Member of the New Zealand Parliament for Pahiatua
- In office 1977–1996
- Preceded by: Keith Holyoake

Personal details
- Born: John Howard Falloon 17 February 1942 Masterton, New Zealand
- Died: 4 October 2005 (aged 63) Bideford, New Zealand
- Party: National
- Spouse: Phillipa "Peeps" Falloon
- Alma mater: Massey University
- Occupation: Farmer

= John Falloon =

New Zealand politician

John Howard Falloon (17 February 1942 – 4 October 2005) was a New Zealand politician. He was an MP from 1977 to 1996, representing the National Party in the Pahiatua electorate.

==Early life and family==
Falloon was born in Masterton on 17 February 1942, the son of Margaret Falloon (née Woodhead) and Douglas John Falloon. He was educated at Lindisfarne College and Massey University, graduating with a diploma in sheep farm management.

Falloon had three children with his wife Philippa. His cousin, Ian Falloon, was one of the first psychiatrists to have family involved in the treatment of schizophrenia.

==Member of Parliament==

He was first elected to Parliament in the Pahiatua by-election of 1977, replacing Sir Keith Holyoake who had been appointed Governor-General. He retained his seat until he retired.

He held a number of ministerial posts, first in the government of Robert Muldoon, including Postmaster-General, Minister of Statistics, Minister in charge of the Inland Revenue Department and Associate Minister of Finance.

In the government of Jim Bolger, Falloon had posts including Minister of Agriculture, Minister for Forestry, Minister of Friendly Societies, and was the first Minister of Racing.

New Zealand Parliament
| Years | Term | Electorate |  | Party |  |
|---|---|---|---|---|---|
| 1977–1978 | 38th | Pahiatua |  |  | National |
| 1978–1981 | 39th | Pahiatua |  |  | National |
| 1981–1984 | 40th | Pahiatua |  |  | National |
| 1984–1987 | 41st | Pahiatua |  |  | National |
| 1987–1990 | 42nd | Pahiatua |  |  | National |
| 1990–1993 | 43rd | Pahiatua |  |  | National |
| 1993–1996 | 44th | Pahiatua |  |  | National |

==Honours and awards==
In 1990, Falloon was awarded the New Zealand 1990 Commemoration Medal.
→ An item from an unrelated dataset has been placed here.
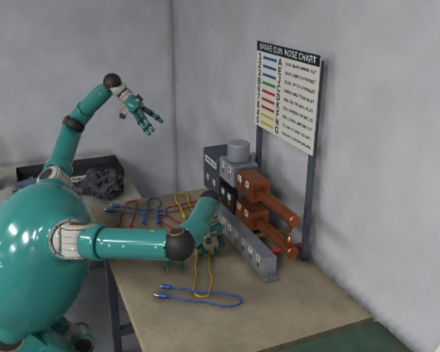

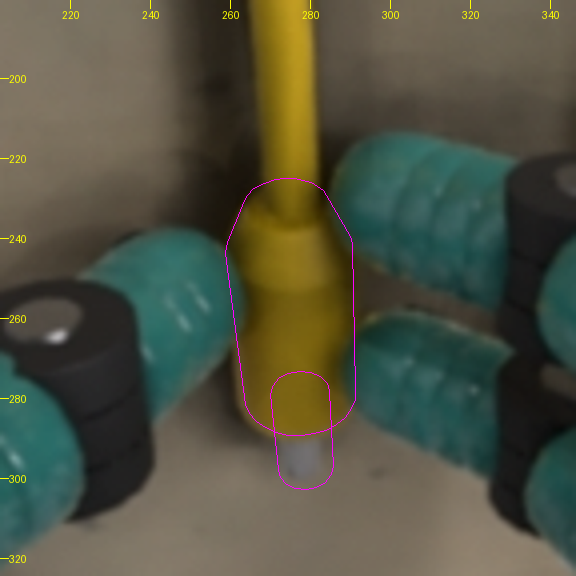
In the 1997 New Year Honours, Falloon was appointed a Companion of the New Zealand Order of Merit, for public services.

==Later life==
After resigning from Parliament at the 1996 election, Falloon worked with at-risk children and pursued business interests, such as becoming chairman of Wairarapa winery Lintz Estate.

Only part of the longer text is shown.